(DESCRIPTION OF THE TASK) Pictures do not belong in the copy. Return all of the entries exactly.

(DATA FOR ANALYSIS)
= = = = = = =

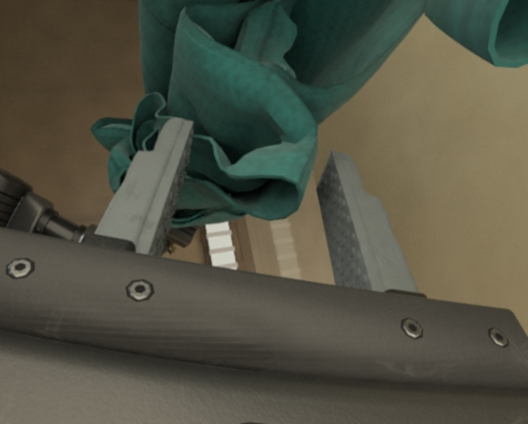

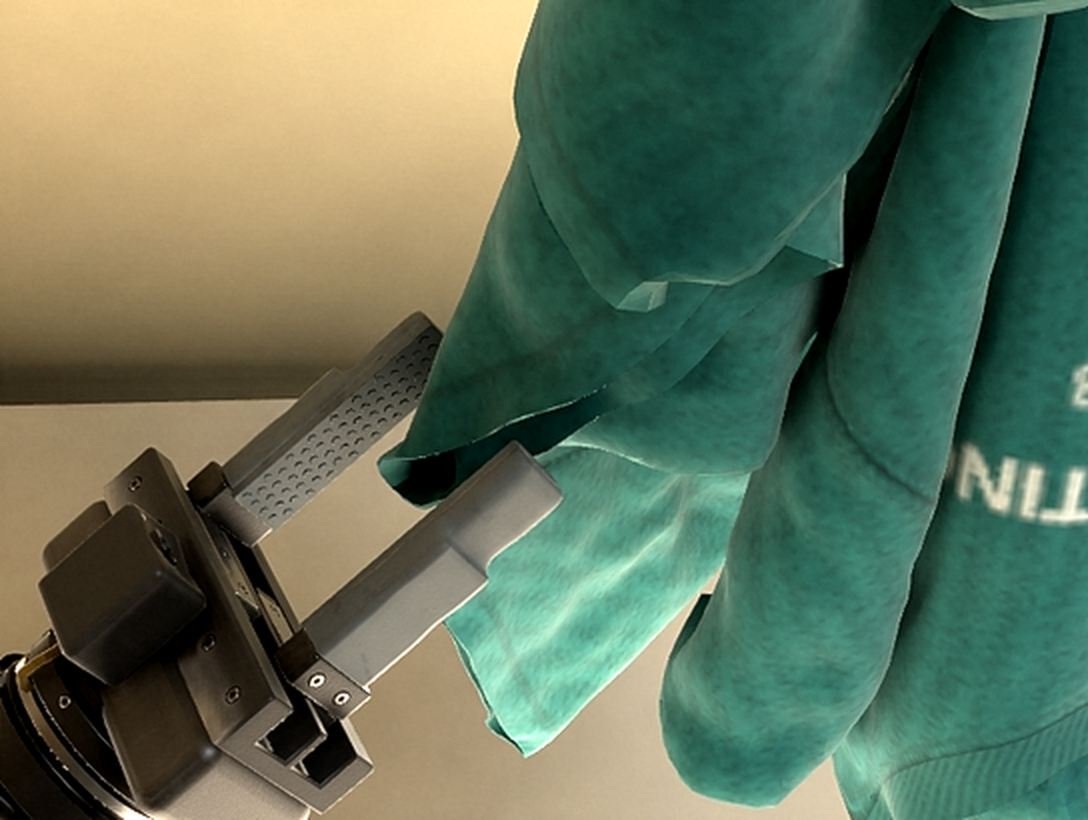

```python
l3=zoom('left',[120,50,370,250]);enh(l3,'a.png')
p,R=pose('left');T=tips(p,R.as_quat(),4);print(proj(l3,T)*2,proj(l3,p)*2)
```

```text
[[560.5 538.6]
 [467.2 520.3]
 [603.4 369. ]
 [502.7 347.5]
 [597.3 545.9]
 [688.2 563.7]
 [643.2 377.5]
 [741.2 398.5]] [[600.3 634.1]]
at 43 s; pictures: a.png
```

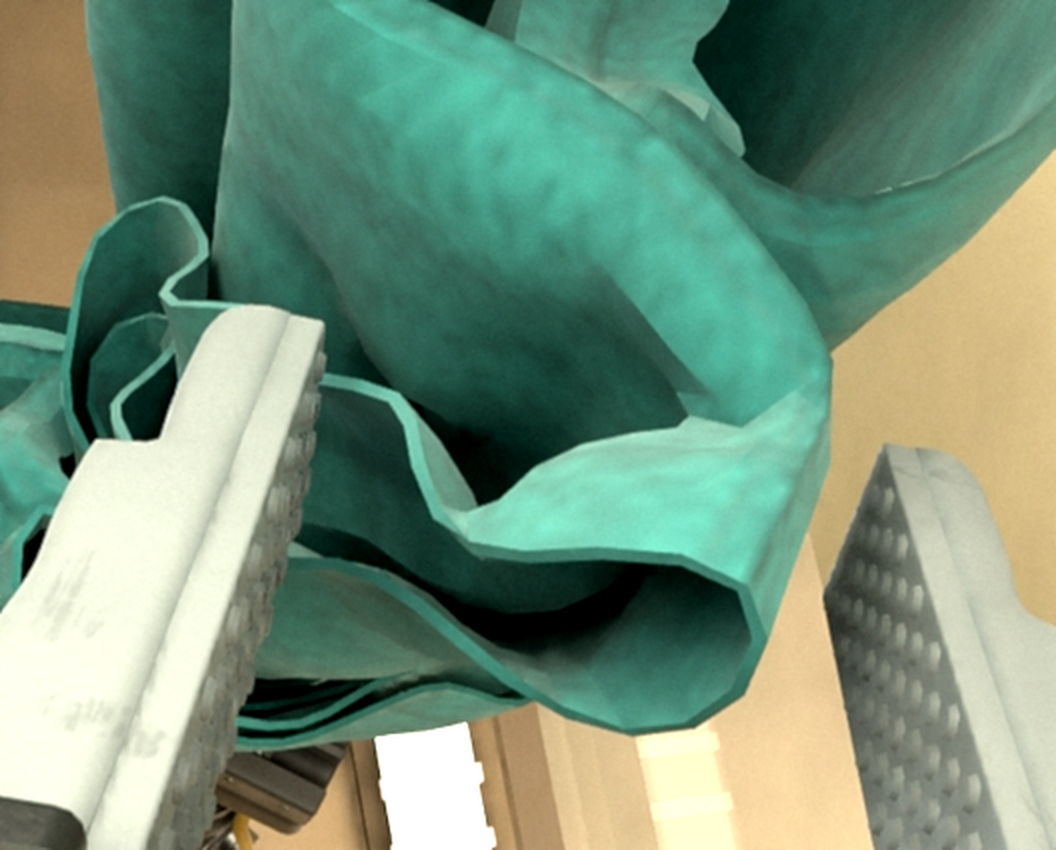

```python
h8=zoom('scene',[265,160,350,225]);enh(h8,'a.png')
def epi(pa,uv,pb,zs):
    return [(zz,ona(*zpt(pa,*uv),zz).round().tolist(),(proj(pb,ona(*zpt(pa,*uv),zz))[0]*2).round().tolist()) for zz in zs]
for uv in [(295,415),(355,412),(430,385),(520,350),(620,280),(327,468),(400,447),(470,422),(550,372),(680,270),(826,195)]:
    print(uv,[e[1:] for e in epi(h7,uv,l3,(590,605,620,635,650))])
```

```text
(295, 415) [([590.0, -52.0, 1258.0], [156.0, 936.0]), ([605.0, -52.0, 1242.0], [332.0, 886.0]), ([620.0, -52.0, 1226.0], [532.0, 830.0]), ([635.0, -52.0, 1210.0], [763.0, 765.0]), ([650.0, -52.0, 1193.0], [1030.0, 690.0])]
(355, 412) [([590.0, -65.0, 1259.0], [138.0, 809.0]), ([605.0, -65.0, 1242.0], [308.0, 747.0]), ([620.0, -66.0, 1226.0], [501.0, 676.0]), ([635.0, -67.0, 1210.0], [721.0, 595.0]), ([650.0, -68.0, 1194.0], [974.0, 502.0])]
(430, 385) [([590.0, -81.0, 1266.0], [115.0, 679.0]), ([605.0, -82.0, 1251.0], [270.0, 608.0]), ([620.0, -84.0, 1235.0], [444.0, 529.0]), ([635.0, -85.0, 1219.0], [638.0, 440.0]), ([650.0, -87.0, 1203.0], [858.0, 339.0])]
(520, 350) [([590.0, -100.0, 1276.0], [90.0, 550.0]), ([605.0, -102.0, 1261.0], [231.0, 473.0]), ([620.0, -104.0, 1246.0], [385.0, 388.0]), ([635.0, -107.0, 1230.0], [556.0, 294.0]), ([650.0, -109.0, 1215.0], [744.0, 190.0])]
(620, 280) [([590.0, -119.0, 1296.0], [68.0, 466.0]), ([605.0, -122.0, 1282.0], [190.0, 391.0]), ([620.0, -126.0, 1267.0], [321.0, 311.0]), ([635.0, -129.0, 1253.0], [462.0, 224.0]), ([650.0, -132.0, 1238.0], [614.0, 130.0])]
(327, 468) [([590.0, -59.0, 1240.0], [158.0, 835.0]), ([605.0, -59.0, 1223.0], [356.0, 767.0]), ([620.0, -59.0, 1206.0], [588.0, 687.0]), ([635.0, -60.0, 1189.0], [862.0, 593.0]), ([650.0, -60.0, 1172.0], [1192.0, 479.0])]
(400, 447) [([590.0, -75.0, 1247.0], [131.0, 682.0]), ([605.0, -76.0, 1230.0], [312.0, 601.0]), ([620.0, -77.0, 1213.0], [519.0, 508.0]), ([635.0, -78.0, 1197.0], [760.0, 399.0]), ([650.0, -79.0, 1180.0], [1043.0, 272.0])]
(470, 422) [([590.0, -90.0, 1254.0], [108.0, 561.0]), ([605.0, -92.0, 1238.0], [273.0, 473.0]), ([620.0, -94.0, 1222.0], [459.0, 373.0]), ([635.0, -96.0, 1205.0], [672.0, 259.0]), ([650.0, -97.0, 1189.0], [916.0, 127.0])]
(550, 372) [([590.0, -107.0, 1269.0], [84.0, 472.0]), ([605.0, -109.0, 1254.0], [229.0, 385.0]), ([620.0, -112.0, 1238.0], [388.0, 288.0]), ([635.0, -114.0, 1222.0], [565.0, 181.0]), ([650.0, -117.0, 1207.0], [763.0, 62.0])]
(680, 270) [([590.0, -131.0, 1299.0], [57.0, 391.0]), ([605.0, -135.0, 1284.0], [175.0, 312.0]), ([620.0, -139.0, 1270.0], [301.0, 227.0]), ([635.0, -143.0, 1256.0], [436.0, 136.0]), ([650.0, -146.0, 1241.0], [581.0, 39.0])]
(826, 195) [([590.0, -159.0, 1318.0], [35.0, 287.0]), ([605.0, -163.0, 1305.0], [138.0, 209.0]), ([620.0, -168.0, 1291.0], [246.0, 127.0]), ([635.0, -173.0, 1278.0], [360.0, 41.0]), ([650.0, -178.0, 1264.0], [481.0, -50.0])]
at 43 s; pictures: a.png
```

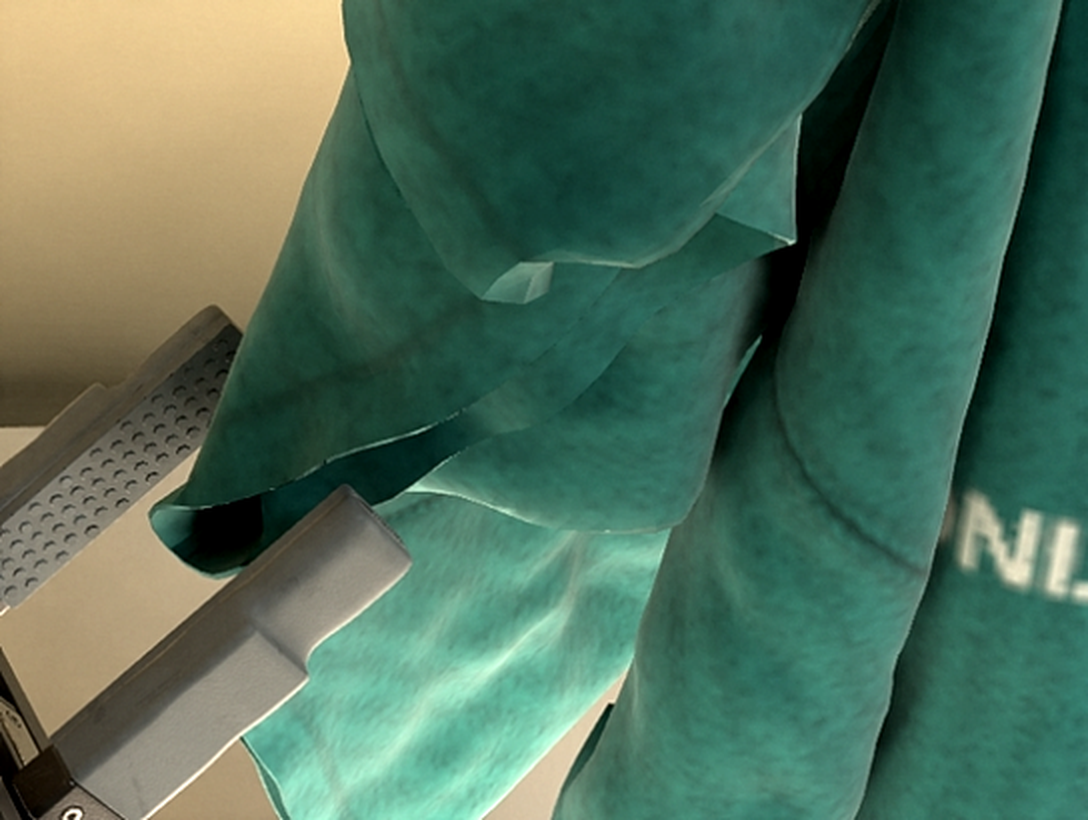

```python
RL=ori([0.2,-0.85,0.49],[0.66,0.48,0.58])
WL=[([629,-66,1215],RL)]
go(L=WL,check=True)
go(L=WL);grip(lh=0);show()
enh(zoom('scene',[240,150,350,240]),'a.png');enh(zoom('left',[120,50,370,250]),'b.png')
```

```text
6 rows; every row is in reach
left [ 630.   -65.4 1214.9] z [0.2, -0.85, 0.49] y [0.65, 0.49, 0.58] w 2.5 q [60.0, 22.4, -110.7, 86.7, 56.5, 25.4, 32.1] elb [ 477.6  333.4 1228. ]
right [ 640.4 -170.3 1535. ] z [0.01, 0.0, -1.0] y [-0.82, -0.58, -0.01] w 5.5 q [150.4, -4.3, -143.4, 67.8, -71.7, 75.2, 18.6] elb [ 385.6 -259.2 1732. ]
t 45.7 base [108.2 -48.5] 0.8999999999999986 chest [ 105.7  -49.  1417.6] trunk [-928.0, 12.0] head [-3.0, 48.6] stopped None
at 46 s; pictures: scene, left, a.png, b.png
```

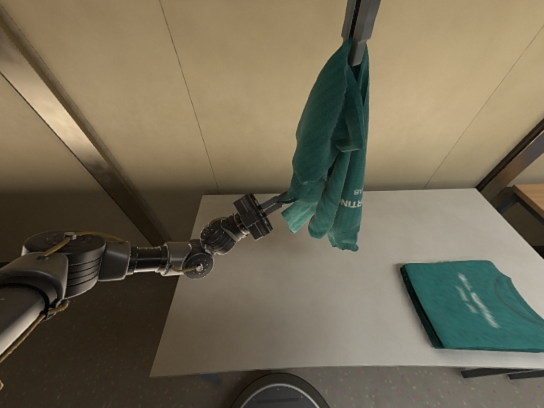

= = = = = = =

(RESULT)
```python
l3=zoom('left',[120,50,370,250]);enh(l3,'a.png')
p,R=pose('left');T=tips(p,R.as_quat(),4);print(proj(l3,T)*2,proj(l3,p)*2)
```

```text
[[560.5 538.6]
 [467.2 520.3]
 [603.4 369. ]
 [502.7 347.5]
 [597.3 545.9]
 [688.2 563.7]
 [643.2 377.5]
 [741.2 398.5]] [[600.3 634.1]]
at 43 s; pictures: a.png
```


```python
h8=zoom('scene',[265,160,350,225]);enh(h8,'a.png')
def epi(pa,uv,pb,zs):
    return [(zz,ona(*zpt(pa,*uv),zz).round().tolist(),(proj(pb,ona(*zpt(pa,*uv),zz))[0]*2).round().tolist()) for zz in zs]
for uv in [(295,415),(355,412),(430,385),(520,350),(620,280),(327,468),(400,447),(470,422),(550,372),(680,270),(826,195)]:
    print(uv,[e[1:] for e in epi(h7,uv,l3,(590,605,620,635,650))])
```

```text
(295, 415) [([590.0, -52.0, 1258.0], [156.0, 936.0]), ([605.0, -52.0, 1242.0], [332.0, 886.0]), ([620.0, -52.0, 1226.0], [532.0, 830.0]), ([635.0, -52.0, 1210.0], [763.0, 765.0]), ([650.0, -52.0, 1193.0], [1030.0, 690.0])]
(355, 412) [([590.0, -65.0, 1259.0], [138.0, 809.0]), ([605.0, -65.0, 1242.0], [308.0, 747.0]), ([620.0, -66.0, 1226.0], [501.0, 676.0]), ([635.0, -67.0, 1210.0], [721.0, 595.0]), ([650.0, -68.0, 1194.0], [974.0, 502.0])]
(430, 385) [([590.0, -81.0, 1266.0], [115.0, 679.0]), ([605.0, -82.0, 1251.0], [270.0, 608.0]), ([620.0, -84.0, 1235.0], [444.0, 529.0]), ([635.0, -85.0, 1219.0], [638.0, 440.0]), ([650.0, -87.0, 1203.0], [858.0, 339.0])]
(520, 350) [([590.0, -100.0, 1276.0], [90.0, 550.0]), ([605.0, -102.0, 1261.0], [231.0, 473.0]), ([620.0, -104.0, 1246.0], [385.0, 388.0]), ([635.0, -107.0, 1230.0], [556.0, 294.0]), ([650.0, -109.0, 1215.0], [744.0, 190.0])]
(620, 280) [([590.0, -119.0, 1296.0], [68.0, 466.0]), ([605.0, -122.0, 1282.0], [190.0, 391.0]), ([620.0, -126.0, 1267.0], [321.0, 311.0]), ([635.0, -129.0, 1253.0], [462.0, 224.0]), ([650.0, -132.0, 1238.0], [614.0, 130.0])]
(327, 468) [([590.0, -59.0, 1240.0], [158.0, 835.0]), ([605.0, -59.0, 1223.0], [356.0, 767.0]), ([620.0, -59.0, 1206.0], [588.0, 687.0]), ([635.0, -60.0, 1189.0], [862.0, 593.0]), ([650.0, -60.0, 1172.0], [1192.0, 479.0])]
(400, 447) [([590.0, -75.0, 1247.0], [131.0, 682.0]), ([605.0, -76.0, 1230.0], [312.0, 601.0]), ([620.0, -77.0, 1213.0], [519.0, 508.0]), ([635.0, -78.0, 1197.0], [760.0, 399.0]), ([650.0, -79.0, 1180.0], [1043.0, 272.0])]
(470, 422) [([590.0, -90.0, 1254.0], [108.0, 561.0]), ([605.0, -92.0, 1238.0], [273.0, 473.0]), ([620.0, -94.0, 1222.0], [459.0, 373.0]), ([635.0, -96.0, 1205.0], [672.0, 259.0]), ([650.0, -97.0, 1189.0], [916.0, 127.0])]
(550, 372) [([590.0, -107.0, 1269.0], [84.0, 472.0]), ([605.0, -109.0, 1254.0], [229.0, 385.0]), ([620.0, -112.0, 1238.0], [388.0, 288.0]), ([635.0, -114.0, 1222.0], [565.0, 181.0]), ([650.0, -117.0, 1207.0], [763.0, 62.0])]
(680, 270) [([590.0, -131.0, 1299.0], [57.0, 391.0]), ([605.0, -135.0, 1284.0], [175.0, 312.0]), ([620.0, -139.0, 1270.0], [301.0, 227.0]), ([635.0, -143.0, 1256.0], [436.0, 136.0]), ([650.0, -146.0, 1241.0], [581.0, 39.0])]
(826, 195) [([590.0, -159.0, 1318.0], [35.0, 287.0]), ([605.0, -163.0, 1305.0], [138.0, 209.0]), ([620.0, -168.0, 1291.0], [246.0, 127.0]), ([635.0, -173.0, 1278.0], [360.0, 41.0]), ([650.0, -178.0, 1264.0], [481.0, -50.0])]
at 43 s; pictures: a.png
```


```python
RL=ori([0.2,-0.85,0.49],[0.66,0.48,0.58])
WL=[([629,-66,1215],RL)]
go(L=WL,check=True)
go(L=WL);grip(lh=0);show()
enh(zoom('scene',[240,150,350,240]),'a.png');enh(zoom('left',[120,50,370,250]),'b.png')
```

```text
6 rows; every row is in reach
left [ 630.   -65.4 1214.9] z [0.2, -0.85, 0.49] y [0.65, 0.49, 0.58] w 2.5 q [60.0, 22.4, -110.7, 86.7, 56.5, 25.4, 32.1] elb [ 477.6  333.4 1228. ]
right [ 640.4 -170.3 1535. ] z [0.01, 0.0, -1.0] y [-0.82, -0.58, -0.01] w 5.5 q [150.4, -4.3, -143.4, 67.8, -71.7, 75.2, 18.6] elb [ 385.6 -259.2 1732. ]
t 45.7 base [108.2 -48.5] 0.8999999999999986 chest [ 105.7  -49.  1417.6] trunk [-928.0, 12.0] head [-3.0, 48.6] stopped None
at 46 s; pictures: scene, left, a.png, b.png
```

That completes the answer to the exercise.